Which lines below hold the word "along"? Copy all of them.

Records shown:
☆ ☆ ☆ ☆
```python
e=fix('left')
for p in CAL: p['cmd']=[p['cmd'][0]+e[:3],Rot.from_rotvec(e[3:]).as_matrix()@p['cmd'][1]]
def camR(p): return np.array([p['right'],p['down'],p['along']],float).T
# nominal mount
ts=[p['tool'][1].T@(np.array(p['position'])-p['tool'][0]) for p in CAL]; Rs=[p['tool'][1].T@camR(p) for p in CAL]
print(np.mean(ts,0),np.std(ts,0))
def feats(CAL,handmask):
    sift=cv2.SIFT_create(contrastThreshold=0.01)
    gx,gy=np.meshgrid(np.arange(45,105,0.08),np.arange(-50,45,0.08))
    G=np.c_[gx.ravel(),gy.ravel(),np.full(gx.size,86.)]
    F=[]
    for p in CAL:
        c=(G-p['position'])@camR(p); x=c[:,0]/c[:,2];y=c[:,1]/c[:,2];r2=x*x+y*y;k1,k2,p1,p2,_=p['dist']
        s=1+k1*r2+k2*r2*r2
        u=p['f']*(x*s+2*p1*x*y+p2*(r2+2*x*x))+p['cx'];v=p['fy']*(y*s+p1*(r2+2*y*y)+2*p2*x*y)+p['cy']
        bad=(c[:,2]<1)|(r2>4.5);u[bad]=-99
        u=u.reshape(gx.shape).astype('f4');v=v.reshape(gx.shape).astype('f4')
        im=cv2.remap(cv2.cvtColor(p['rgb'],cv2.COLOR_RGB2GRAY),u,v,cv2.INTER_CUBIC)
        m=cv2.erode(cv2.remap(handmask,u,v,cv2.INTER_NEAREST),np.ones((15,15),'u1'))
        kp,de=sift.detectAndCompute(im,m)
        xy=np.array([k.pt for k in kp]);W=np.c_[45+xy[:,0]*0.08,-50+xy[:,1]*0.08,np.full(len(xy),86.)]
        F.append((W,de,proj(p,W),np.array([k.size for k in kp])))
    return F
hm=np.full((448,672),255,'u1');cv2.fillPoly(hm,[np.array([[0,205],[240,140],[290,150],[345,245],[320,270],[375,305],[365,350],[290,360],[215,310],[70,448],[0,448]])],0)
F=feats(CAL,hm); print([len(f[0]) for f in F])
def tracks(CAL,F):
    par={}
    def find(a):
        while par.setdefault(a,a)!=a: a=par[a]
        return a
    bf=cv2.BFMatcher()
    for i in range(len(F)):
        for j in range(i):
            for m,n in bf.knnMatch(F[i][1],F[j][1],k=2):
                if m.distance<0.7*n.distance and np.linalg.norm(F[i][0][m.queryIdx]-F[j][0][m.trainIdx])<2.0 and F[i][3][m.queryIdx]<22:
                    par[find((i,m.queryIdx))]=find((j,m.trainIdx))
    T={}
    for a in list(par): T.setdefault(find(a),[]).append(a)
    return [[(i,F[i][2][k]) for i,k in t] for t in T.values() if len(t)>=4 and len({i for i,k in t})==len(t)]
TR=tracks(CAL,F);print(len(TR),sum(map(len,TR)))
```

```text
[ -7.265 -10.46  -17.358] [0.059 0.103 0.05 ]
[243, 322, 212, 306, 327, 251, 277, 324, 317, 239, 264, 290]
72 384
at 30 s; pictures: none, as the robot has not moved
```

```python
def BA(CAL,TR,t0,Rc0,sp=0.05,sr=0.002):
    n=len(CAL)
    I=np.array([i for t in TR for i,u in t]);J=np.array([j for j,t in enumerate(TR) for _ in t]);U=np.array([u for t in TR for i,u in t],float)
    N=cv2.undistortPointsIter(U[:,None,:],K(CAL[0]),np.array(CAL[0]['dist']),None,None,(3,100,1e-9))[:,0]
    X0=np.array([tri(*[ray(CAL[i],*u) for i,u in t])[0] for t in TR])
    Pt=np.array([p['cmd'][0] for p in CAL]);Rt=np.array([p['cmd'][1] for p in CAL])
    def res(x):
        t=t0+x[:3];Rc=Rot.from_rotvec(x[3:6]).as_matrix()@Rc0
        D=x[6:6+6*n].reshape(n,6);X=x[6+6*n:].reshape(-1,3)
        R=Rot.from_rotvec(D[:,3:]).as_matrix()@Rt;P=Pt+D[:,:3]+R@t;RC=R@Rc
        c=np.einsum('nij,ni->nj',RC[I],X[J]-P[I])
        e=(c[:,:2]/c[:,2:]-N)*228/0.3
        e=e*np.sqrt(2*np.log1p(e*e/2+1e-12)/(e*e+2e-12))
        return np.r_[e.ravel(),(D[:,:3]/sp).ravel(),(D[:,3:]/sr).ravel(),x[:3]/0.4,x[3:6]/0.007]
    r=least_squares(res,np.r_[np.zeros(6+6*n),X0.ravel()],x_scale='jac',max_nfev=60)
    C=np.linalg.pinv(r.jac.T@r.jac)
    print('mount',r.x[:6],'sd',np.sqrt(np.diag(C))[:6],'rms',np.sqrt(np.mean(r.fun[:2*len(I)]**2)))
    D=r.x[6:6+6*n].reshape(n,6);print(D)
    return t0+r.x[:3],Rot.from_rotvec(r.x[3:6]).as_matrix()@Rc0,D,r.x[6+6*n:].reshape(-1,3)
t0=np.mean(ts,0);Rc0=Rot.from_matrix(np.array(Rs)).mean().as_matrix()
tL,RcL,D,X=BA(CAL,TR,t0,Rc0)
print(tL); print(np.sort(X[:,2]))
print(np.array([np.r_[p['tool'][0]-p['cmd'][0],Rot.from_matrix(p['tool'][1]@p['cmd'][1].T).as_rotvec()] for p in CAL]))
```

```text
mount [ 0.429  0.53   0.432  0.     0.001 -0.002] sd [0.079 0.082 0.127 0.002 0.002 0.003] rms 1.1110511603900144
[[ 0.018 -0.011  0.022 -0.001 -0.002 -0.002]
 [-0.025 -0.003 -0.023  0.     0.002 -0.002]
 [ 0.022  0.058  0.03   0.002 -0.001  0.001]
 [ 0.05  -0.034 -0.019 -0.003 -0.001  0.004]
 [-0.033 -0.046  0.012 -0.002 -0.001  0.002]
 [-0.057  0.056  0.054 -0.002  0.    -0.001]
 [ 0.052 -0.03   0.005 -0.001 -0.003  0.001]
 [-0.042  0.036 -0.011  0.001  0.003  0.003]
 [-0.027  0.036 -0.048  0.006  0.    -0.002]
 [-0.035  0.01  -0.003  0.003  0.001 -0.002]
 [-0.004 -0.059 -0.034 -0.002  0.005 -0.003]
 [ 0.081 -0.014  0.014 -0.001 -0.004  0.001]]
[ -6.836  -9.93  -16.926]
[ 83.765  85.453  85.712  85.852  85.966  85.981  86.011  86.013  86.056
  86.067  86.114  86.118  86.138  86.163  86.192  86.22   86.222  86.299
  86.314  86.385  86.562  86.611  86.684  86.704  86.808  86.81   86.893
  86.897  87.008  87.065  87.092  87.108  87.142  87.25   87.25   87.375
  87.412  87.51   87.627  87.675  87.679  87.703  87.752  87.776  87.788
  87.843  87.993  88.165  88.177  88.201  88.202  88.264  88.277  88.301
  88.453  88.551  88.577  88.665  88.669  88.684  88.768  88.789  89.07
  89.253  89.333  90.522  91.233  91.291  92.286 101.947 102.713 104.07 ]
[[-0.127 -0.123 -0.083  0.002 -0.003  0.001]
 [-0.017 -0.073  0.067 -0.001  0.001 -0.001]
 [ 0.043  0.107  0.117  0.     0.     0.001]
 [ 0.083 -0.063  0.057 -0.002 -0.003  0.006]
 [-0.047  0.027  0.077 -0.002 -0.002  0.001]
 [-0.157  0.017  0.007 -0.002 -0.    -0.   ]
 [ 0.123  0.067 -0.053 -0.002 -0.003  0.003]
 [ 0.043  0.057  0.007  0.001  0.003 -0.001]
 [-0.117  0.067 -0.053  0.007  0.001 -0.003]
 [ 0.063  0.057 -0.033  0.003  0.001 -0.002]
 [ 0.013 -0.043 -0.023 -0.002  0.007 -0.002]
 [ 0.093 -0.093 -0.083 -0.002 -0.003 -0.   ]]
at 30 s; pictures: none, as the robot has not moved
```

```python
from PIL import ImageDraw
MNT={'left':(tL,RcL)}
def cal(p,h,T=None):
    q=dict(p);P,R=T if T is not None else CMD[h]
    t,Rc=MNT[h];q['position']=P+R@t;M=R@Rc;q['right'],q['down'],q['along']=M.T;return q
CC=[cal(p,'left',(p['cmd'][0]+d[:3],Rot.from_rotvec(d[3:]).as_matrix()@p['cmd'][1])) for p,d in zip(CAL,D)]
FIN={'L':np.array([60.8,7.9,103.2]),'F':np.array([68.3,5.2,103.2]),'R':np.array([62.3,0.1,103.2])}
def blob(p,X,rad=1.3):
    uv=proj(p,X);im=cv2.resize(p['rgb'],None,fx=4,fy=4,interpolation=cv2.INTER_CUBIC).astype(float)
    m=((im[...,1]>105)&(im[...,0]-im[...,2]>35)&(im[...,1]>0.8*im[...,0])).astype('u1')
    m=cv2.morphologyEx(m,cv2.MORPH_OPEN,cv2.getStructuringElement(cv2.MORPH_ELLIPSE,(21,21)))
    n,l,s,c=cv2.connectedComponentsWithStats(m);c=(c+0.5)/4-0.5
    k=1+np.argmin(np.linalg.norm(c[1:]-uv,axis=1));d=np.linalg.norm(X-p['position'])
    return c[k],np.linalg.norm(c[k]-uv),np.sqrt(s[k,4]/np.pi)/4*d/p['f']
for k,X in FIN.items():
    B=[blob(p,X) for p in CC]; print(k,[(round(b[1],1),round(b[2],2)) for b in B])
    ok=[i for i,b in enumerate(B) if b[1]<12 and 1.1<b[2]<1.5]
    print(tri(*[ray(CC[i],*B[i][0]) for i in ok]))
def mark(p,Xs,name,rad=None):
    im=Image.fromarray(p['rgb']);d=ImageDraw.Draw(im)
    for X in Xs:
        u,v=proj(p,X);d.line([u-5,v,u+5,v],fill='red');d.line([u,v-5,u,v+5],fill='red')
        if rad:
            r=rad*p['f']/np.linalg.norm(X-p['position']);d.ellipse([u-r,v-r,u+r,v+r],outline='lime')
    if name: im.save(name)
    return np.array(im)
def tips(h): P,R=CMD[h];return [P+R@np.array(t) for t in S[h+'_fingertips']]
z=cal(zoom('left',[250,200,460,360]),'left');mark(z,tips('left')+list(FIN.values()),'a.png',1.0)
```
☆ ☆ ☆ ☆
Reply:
def camR(p): return np.array([p['right'],p['down'],p['along']],float).T
    t,Rc=MNT[h];q['position']=P+R@t;M=R@Rc;q['right'],q['down'],q['along']=M.T;return q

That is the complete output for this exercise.